Baby its cold outside! We will be laying low this weekend and cozying up with Scout, our new kitten. This weather simply requires comfort food and I am craving greens again so I decided to make a bunch of kale and my new favorite vegan sausage from Field Roast. I’m not typically a huge fan of “fake” sausage, but this brand is head and shoulders above the rest.

The two recipes below are perfect for a big batch of kale – similar ingredients yet with enough variety that I won’t mind eating kale and sausage tonight and tomorrow night. I may be jumping the gun here because there was a rumor that my husband was going to cook tonight. Don’t get me wrong – he can try, but he will need to make one of these two recipes under my supervision. Or if he really wants to surprise me he can pick up some dessert on his way home tonight (hopefully he reads this blog on occassion).

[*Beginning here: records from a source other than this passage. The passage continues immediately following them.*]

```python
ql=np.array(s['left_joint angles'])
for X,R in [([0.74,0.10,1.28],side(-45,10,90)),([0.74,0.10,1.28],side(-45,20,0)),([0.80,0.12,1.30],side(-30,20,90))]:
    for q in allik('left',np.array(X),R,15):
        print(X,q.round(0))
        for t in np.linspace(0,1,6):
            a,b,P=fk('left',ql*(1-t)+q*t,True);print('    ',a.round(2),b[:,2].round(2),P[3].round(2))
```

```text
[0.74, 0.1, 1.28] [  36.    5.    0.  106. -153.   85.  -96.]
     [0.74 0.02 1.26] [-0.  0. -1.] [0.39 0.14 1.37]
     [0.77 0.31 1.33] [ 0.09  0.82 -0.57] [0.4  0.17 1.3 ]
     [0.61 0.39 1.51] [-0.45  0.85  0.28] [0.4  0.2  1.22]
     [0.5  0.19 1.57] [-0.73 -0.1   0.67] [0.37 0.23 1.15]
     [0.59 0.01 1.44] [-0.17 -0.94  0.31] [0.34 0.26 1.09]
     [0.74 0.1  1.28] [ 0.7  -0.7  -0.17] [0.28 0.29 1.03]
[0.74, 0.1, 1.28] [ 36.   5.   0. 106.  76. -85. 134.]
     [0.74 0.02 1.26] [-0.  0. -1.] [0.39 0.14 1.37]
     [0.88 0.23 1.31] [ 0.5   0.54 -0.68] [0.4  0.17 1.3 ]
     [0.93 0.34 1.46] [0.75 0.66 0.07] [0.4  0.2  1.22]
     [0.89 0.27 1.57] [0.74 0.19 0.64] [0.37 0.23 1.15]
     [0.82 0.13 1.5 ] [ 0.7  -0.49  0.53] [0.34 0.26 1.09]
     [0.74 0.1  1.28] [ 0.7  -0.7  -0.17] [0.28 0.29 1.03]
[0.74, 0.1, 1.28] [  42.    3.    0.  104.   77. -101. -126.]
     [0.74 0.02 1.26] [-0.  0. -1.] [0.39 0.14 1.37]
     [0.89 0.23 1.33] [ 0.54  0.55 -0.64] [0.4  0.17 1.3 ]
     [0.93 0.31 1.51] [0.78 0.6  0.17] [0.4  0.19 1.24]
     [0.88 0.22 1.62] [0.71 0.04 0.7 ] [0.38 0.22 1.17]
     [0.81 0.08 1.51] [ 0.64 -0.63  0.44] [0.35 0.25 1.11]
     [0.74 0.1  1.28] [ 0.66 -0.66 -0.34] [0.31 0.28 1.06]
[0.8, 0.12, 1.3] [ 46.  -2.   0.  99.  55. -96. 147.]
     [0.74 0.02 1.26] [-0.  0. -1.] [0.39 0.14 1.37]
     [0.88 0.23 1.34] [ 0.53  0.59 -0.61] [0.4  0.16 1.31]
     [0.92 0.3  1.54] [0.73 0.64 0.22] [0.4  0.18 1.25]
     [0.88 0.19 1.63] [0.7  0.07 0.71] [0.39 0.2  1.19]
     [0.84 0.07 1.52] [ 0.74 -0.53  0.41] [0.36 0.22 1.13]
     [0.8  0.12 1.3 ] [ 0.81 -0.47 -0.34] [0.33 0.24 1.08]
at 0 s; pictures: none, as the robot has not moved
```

Kale, Sausage and Mushroom Stew – by Mark Bittman/Bitten Blog – New York Times


  • 1 tablespoon extra virgin olive oil
  • 3-4 links of Field Roast vegan sausage, Italian variety or 3/4 to 1 pound Italian sausage, sweet or hot, cut into 1-inch pieces
  • 1 pound kale, leaves stripped from stems, stems reserved
  • 3/4 pound trimmed and sliced mushrooms
  • 1 tablespoon roughly chopped garlic
  • 1 tablespoon hot paprika or dried red chili flakes, or to taste
  • Salt and pepper
  • 2 cups chicken stock or water


Put olive oil in large deep skillet or casserole, and turn heat to medium-high; a minute later, add sausage and cook without stirring until well browned on one side, about 5 minutes. Meanwhile, chop kale stems into 1/2-inch lengths and shred leaves. Stir sausage and let it brown a bit more. Remove it with a slotted spoon (don’t worry if it isn’t cooked through). Cook mushrooms in remaining fat, stirring occasionally, until lightly browned, about 10 minutes. Remove with a slotted spoon and keep warm. Add kale stems and cook, stirring frequently, until they begin to brown, in 3 or 4 minutes. Turn heat to medium and add garlic, paprika or chili flakes, kale leaves, salt and pepper; stir and cook about 1 minute. Return sausage to pan and add stock or water. Raise heat to high and cook about 5 minutes, stirring occasionally and scraping bottom of pan with wooden spoon. Add salt and pepper to taste, ladle stew into bowls and top with reserved mushrooms.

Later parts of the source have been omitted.